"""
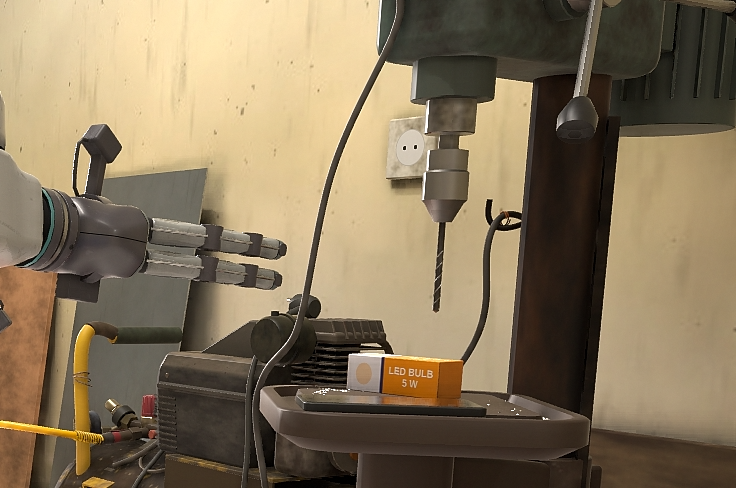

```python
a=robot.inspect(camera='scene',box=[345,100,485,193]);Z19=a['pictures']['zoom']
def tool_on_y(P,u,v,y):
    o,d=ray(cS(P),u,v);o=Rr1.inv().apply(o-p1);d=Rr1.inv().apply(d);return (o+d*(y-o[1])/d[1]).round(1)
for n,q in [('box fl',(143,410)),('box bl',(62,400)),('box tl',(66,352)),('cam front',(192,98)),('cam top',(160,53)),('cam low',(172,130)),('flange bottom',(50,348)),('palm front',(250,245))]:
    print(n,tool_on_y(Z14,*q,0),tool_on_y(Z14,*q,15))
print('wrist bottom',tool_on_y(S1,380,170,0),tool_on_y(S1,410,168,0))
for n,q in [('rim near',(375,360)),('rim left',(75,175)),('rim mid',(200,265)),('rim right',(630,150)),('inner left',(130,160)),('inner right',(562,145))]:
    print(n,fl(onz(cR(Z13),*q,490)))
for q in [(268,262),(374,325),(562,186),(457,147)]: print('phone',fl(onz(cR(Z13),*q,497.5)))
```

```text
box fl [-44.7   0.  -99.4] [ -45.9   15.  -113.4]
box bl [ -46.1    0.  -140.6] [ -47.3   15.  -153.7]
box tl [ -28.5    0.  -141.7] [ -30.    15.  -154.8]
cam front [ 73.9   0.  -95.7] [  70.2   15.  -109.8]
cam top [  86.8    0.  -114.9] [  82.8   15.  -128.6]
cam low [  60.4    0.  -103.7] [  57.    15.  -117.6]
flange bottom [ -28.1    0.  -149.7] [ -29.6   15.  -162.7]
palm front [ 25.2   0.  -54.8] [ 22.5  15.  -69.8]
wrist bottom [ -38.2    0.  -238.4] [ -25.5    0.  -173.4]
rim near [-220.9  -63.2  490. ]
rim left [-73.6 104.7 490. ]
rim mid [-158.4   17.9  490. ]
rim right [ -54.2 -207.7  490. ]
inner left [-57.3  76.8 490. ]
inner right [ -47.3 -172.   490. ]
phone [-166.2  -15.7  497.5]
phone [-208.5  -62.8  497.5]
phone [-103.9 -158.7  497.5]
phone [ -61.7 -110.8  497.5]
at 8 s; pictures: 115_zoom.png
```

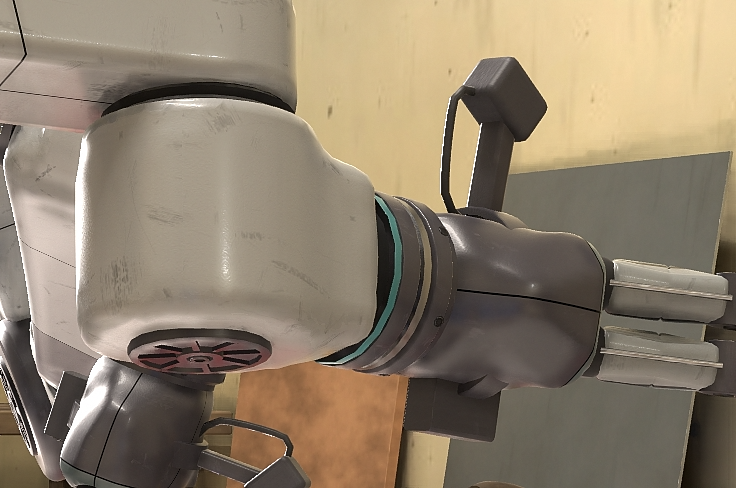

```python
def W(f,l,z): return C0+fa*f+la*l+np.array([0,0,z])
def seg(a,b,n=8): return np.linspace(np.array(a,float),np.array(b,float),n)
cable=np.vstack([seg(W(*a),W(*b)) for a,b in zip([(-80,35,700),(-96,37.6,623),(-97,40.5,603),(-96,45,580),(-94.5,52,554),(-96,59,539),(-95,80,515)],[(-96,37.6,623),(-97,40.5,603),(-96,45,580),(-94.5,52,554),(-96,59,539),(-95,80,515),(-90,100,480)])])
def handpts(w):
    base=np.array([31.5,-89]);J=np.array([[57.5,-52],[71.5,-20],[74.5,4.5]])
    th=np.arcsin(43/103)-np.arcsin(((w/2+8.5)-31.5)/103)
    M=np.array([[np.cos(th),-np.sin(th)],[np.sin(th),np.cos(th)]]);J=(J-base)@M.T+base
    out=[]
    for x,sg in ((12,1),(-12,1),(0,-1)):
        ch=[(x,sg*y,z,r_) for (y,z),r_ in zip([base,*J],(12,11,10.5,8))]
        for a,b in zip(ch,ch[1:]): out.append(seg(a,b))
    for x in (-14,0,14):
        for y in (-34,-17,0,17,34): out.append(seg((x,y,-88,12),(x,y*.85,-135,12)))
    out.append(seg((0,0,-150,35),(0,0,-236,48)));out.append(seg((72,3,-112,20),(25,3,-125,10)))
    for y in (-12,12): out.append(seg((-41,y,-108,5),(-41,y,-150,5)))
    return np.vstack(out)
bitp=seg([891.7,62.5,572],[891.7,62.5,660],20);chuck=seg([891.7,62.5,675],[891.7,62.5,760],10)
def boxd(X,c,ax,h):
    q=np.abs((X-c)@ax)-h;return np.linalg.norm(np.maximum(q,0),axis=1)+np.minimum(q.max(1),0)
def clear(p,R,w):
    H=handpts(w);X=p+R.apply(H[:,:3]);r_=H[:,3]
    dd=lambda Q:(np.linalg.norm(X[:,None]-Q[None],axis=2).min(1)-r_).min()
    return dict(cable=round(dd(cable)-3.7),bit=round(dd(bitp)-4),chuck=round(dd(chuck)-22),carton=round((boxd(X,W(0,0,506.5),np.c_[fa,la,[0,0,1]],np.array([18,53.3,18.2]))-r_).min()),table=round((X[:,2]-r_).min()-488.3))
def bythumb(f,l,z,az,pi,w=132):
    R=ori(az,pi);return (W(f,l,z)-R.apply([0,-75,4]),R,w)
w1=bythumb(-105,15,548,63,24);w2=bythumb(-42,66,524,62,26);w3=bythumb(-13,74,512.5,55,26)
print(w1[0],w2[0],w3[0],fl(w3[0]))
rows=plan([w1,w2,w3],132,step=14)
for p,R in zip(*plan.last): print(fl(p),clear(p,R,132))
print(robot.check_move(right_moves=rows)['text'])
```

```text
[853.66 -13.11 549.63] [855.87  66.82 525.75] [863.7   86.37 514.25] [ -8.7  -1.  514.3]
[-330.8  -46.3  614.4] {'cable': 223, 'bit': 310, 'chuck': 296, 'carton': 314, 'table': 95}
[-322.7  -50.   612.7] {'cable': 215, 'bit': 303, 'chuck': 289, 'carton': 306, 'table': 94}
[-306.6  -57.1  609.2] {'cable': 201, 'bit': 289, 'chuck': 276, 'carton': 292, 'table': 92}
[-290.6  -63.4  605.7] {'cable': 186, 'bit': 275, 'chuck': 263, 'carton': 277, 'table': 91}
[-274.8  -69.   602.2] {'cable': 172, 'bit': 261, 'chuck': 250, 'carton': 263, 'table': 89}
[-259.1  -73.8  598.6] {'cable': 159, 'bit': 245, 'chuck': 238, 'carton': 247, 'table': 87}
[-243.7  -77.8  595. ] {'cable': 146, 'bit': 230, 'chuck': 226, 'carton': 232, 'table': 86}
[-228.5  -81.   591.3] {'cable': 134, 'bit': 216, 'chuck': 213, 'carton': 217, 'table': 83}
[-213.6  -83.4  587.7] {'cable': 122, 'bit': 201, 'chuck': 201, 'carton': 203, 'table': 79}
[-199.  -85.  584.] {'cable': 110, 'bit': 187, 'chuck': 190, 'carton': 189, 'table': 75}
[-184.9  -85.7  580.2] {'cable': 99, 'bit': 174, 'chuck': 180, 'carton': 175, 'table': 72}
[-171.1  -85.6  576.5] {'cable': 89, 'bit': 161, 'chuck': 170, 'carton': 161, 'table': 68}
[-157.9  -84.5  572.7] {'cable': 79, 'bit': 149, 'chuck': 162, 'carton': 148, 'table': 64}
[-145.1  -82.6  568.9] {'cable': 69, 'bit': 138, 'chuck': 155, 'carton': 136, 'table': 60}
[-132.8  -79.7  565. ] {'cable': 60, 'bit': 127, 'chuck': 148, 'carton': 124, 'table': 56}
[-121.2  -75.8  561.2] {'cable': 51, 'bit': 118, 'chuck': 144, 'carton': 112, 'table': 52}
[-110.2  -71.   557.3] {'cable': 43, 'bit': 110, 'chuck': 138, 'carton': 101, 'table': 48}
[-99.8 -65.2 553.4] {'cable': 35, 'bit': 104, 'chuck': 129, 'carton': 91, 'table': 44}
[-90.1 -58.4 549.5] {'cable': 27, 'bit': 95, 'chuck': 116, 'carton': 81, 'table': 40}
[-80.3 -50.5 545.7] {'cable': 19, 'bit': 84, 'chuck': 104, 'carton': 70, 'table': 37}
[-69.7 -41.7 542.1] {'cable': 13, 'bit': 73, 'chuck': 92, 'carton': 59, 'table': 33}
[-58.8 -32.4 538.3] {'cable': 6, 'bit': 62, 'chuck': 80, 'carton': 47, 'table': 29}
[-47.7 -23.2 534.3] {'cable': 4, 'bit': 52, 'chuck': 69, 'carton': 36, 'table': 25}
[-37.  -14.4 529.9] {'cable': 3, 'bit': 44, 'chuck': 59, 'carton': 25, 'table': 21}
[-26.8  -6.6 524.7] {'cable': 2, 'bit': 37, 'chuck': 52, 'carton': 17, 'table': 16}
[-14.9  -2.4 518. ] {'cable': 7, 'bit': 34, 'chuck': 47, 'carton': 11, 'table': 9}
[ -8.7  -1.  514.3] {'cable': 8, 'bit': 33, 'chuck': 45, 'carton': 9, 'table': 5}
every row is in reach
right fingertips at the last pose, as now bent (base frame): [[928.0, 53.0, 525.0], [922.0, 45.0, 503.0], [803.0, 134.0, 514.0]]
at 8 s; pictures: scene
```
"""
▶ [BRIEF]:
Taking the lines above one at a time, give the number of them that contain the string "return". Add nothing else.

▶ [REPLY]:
7